Eine Wanderung gab es, auf die mich Hannes und sein Bruder mitgenommen haben. Hierzu noch einmal ein Zitat aus meinem Tagebuch: „Es ging über die lange Hängebrücke überm Mape, durch Dörfer, die ich, auch wenn sie alle ähnlich sind, nach wie vor unglaublich interessant finde, durch Kakao-Bäume, richtigen Dschungel. Es ist einfach unbeschreiblich, wie anders und exotisch alles ist. Wir waren im Mape baden. Eine Aufregung gab es, als Wighty der Hund verschwunden war und an einem Abhang hing und weder hoch noch runter kam. Dadurch, dass ich das Pidgin inzwischen gut beherrsche, kann ich mich mit den Dorfeinwohnern richtig unterhalten und das bringt wirklich Spaß.“
Wie man sieht, ist es für mich noch immer unglaublich, wie schön und anders alles hier ist.
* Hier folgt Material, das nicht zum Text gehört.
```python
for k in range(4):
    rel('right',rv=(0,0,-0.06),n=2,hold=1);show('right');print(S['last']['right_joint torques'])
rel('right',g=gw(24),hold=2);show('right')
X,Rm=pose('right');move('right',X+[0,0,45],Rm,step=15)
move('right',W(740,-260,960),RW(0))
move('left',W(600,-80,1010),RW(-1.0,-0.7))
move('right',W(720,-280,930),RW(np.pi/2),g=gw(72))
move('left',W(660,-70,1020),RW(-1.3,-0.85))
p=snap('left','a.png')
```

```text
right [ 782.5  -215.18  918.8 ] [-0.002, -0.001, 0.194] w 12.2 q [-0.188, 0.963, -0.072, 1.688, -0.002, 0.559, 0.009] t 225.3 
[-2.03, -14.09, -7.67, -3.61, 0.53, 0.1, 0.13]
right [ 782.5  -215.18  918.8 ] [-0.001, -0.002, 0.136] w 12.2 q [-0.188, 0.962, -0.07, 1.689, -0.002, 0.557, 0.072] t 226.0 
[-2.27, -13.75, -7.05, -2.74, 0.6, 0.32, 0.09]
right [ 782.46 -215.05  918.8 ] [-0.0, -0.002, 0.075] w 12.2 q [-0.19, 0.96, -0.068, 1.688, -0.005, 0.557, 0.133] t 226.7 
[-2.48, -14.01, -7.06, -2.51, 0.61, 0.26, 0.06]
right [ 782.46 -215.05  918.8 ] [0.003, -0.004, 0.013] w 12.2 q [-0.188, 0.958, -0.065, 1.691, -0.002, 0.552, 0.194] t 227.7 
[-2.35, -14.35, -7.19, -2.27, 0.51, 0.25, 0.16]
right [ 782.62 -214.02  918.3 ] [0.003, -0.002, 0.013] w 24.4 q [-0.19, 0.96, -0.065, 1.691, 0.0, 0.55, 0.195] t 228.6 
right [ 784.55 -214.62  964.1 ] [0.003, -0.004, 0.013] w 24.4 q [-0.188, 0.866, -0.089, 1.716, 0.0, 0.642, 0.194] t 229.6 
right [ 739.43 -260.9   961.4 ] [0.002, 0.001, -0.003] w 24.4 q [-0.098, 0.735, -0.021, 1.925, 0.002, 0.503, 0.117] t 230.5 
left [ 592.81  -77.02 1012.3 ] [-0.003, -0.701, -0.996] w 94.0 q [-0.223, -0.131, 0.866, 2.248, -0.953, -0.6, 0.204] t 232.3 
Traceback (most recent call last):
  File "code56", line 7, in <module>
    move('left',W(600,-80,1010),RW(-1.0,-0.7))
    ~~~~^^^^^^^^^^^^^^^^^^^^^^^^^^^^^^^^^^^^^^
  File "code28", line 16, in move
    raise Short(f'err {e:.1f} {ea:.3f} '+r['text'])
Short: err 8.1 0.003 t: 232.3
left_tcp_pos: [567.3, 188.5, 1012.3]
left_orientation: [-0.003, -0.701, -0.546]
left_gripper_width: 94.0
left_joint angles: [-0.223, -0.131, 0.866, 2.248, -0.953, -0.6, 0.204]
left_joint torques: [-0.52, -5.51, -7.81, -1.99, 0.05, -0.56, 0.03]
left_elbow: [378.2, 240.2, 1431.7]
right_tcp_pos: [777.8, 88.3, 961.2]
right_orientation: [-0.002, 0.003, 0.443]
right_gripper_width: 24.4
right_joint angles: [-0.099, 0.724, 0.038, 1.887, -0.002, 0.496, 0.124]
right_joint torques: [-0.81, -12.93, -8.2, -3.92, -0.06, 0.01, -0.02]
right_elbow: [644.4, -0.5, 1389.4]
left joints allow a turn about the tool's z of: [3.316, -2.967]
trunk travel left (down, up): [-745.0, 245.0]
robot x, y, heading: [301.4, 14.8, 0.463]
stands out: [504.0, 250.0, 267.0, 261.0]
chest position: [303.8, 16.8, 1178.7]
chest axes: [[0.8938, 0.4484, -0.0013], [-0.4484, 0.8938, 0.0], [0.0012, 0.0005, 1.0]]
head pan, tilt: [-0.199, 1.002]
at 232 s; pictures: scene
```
Insgesamt kann man also sagen, dass es gesundheitlich weiterhin bergauf geht und ich, obwohl ich etwas gebremst bin, zufrieden mit dem bin, was ich schaffe und tue. Wir haben festgestellt, dass ich alle Ziele, die ich erreichen wollte, inzwischen erreicht habe und das macht mich natürlich froh. Auch das Flötenprojekt wird diese Woche endlich angeleiert.
Das Herz tut mir weh, wenn ich daran denke, dass mir nur noch 4 Wochen hier im Dschungelparadies bleiben, vor allem in Momenten, in denen man in der Gemeinschaft und mit den Menschen zusammen ist, oder im Gottesdienst sitzt und die unglaublich musikalischen Kinder etwas vorsingen hört. Totzdem freue ich mich auch auf zu Hause und auf bekannte, geregelte Abläufe.

So weit erst einmal mein dritter Bericht. Ganz liebe Grüße ins wahrscheinlich schon kalte Deutschland!